Этот неожиданный отказ вызвал всеобщее удивление и замешательство.

— Разве не ради этой награды ты принял участие в состязании, рыбак? Впрочем, ты прав, золотое украшение и в самом деле не очень-то подходит к твоему положению и к твоим повседневным нуждам. Надень его сейчас, чтобы все смогли убедиться в справедливости и мудрости наших решений, а потом, когда праздник окончится, принеси его к моему казначею, и он даст тебе взамен вознаграждение, которое, конечно, больше тебе пригодится. Л сейчас — таков обычай, и ему нужно следовать.

— Ваша светлость! Вы правы, я старался изо всех сил не без надежды на вознаграждение. Но не золото и желание покрасоваться среди товарищей с этой сверкающей драгоценностью на груди заставили меня переносить презрение гондольеров и немилость патрициев.

— Ты ошибаешься, честный рыбак, если думаешь, что мы с неудовольствием встретили твое понятное стремление. Мы любим смотреть на благородное соперничество среди наших людей, и мы всячески стараемся поощрять тот дух отваги, который приносит честь государству и богатство нашим берегам.

— Я не смею возражать своему повелителю, — ответил рыбак. — Но тот позор и тот стыд, какие я испытал, заставляют меня думать, что знатные люди получили бы больше удовольствия, если бы счастливец, завоевавший приз, был моложе и благороднее меня.

— Ты не должен так думать. А теперь преклони колена, чтобы я смог надеть тебе на шею приз.
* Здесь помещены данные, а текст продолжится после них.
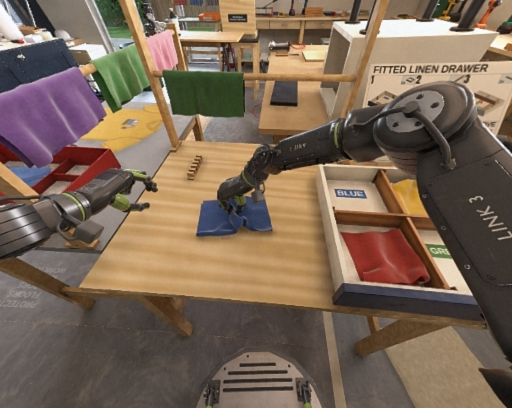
Когда зайдет солнце, ты найдешь в моем дворце того, кто освободит тебя от этого украшения за справедливое вознаграждение.

— Ваша светлость! — сказал Антонио, умоляюще глядя на дожа, который уже поднял руки с цепью и теперь снова удивленно остановился. — Я стар и по избалован судьбой. Того, что я зарабатываю в лагунах с помощью святого Антония, мне хватает, но в вашей власти осчастливить старика в последние дни его жизни, и тогда ваше имя не забудется во многих молитвах, произносимых от всей души. Верните мне моего ребенка и простите назойливость убитого горем отца!

— Уж не тот ли это старик, что докучал нам просьбой относительно юноши, призванного на службу государству? — воскликнул дож, и на лице его появилось привычное выражение бесстрастности, так часто скрывавшей его истинные чувства.

— Он самый, — сухо ответил голос, в котором Антонио узнал голос синьора Градениго.

— Только снисхождение к твоему невежеству, рыбак, подавляет во мне гнев. Получай свою цепь и уходи.

Антонио не опустил глаз. Он почтительно преклонил колена и, скрестив руки на груди, сказал:

— Страдание придало мне смелости, великий принц! Слова мои идут от тоски в сердце, а не от распущенности языка, и я умоляю вашу светлость выслушать меня.

— Говори, но покороче, так как ты задерживаешь празднество.

— Великий дож! Богатство и нищета — вот причина, которая сделала такими непохожими наши судьбы, а знание и невежество усугубили эту разницу. У меня грубая речь, и она совсем не подходит к этому славному обществу. Но, синьор, бог дал рыбаку те же чувства и ту же любовь к своим детям, что и принцу. Если бы я полагался только на своп скудные знания, я был бы сейчас нем, но я нахожу в себе мужество говорить с лучшим и благороднейшим человеком Венеции о моем ребенке.

— Ты не можешь обвинять сенат в несправедливости, старик, и не можешь сказать ничего против всем известной беспристрастности законов!